Credit Card Balance Transfer- Everything You Need To Know
Almost 86% of US citizens use credit cards to make purchases and payments. But 56% of them really don’t know that what the interest rate is. This is the reason, most of them build credit card debt unintentionally. And then they opt for the balance transfer option to get out of debt. In this article, we will discuss all the important things and facts you may need to know about credit card balance transfer.
What Is a Credit Card Balance Transfer?
A credit card balance transfer is when you transfer the balance of your card with a high-interest rate to another card with a relatively lower interest rate. It is promoted as one of the most effective ways to get out of credit card debt by companies that provide credit cards. People struggling with debt often use the balance transfer method to save a lot of bucks on the interest amount while paying off the debt.
When you perform a quick search on the internet, you are shown with plenty of results telling you that transferring the balance to a new credit card is a good idea to pay off debt while saving money in terms of paying no interest rates. But you should dig deeper to understand the terms and conditions to make sure you are making an informed decision and not building more debt by transferring the balance to another card.
What Are Balance Transfer Credit Cards?
A particular type of credit card that allows you to transfer balance of your other cards or accounts is known as a balance transfer credit card. Such cards usually come with a 0% annual percentage rate. This means you are not paying the interest rate towards balance payments for a given period of time. This is the reason, people opt for a new card with balance transfer feature to pay the balance of their other cards without making bigger payments towards interest.
It sounds like a great idea to apply for a balance transfer card but one should do proper homework and review different offers to make a wise decision. Since the 0% APR period is temporary and comes with an expiry, you should be cautious and make payments before the grace period expires. Not only this, you may also need to make a 3 to 5% of balance transfer fee on each transfer transaction you perform.
Once the promoted 0% APR period is expired, you will be charged by the company with variable interest rates from 11 to 25%. This means, if you fail to pay your balance in full during the 0% APR period, you will be charged up to 25% interest rate.
Do Balance Transfers Hurt Credit Score?
Whenever you sign up for a new card, the company usually conducts a hard inquiry about your current creditworthiness to see should really want to lend you money.
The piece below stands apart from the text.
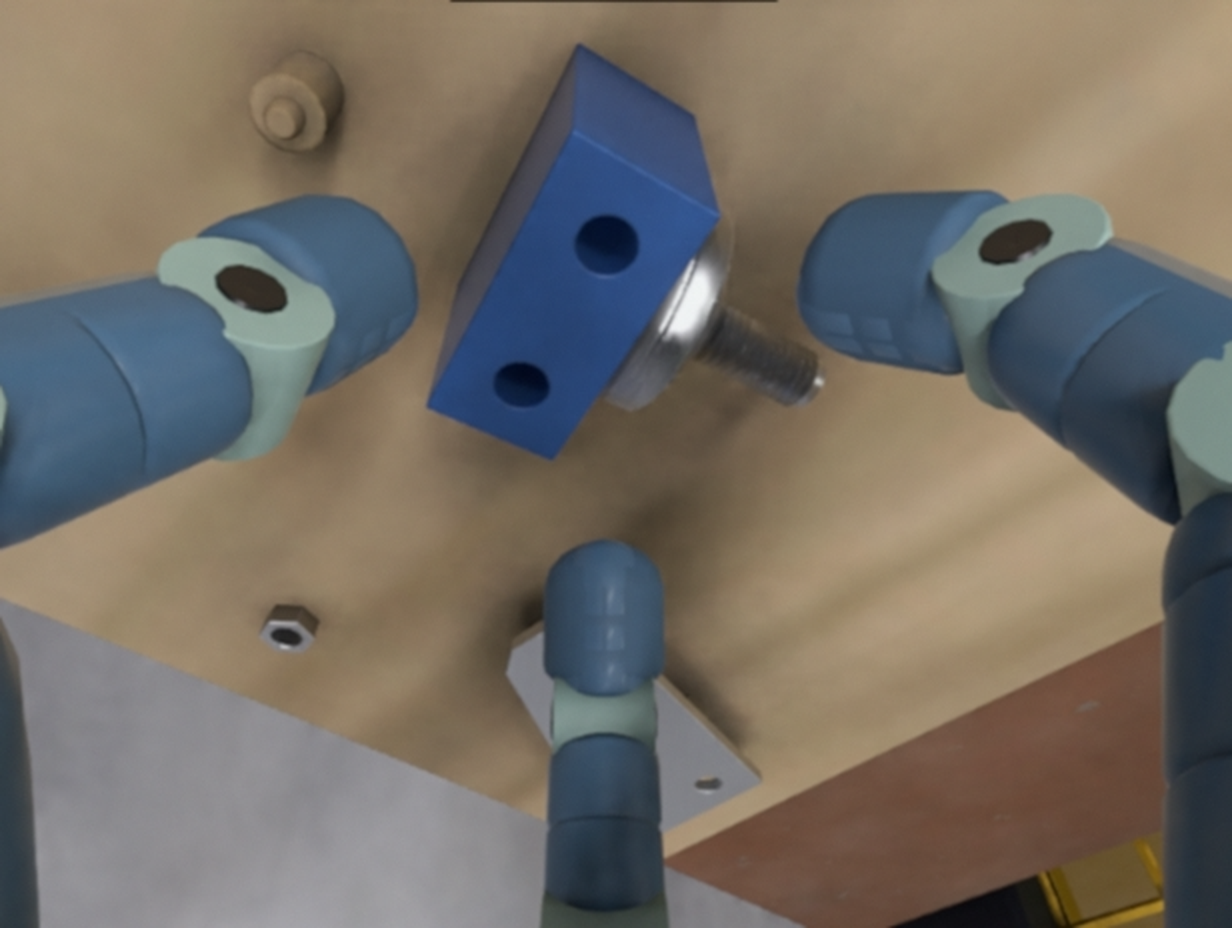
It makes a tiny ding in your current credit scores and your scores bounce back to normal after a short span of time. The same goes with applying for a balance transfer credit card. You will see a quick drop in your score for a few points but you will get them back soon.
Are Balance Transfer Credit Cards Worth It?
As it is mentioned above, the balance transfer method is one of the effective ways to pay off credit card debt faster, applying for one could provide you with a temporary debt repayment solution. But don’t take it as the best debt management tool especially if you live paycheck to paycheck.
A balance transfer credit card comes with a 0% APR period that can help you save so many bucks when it comes to paying off credit card debt. But there are some hidden facts you should know about balance transfer cards to avoid building more debt. There might be a particular balance transfer fee that you need to pay upon each balance transfer transaction you perform. And if you fail to make a single monthly payment, the 0% APR grace period can come to an end. And then you will be paying an interest rate higher than your old credit card.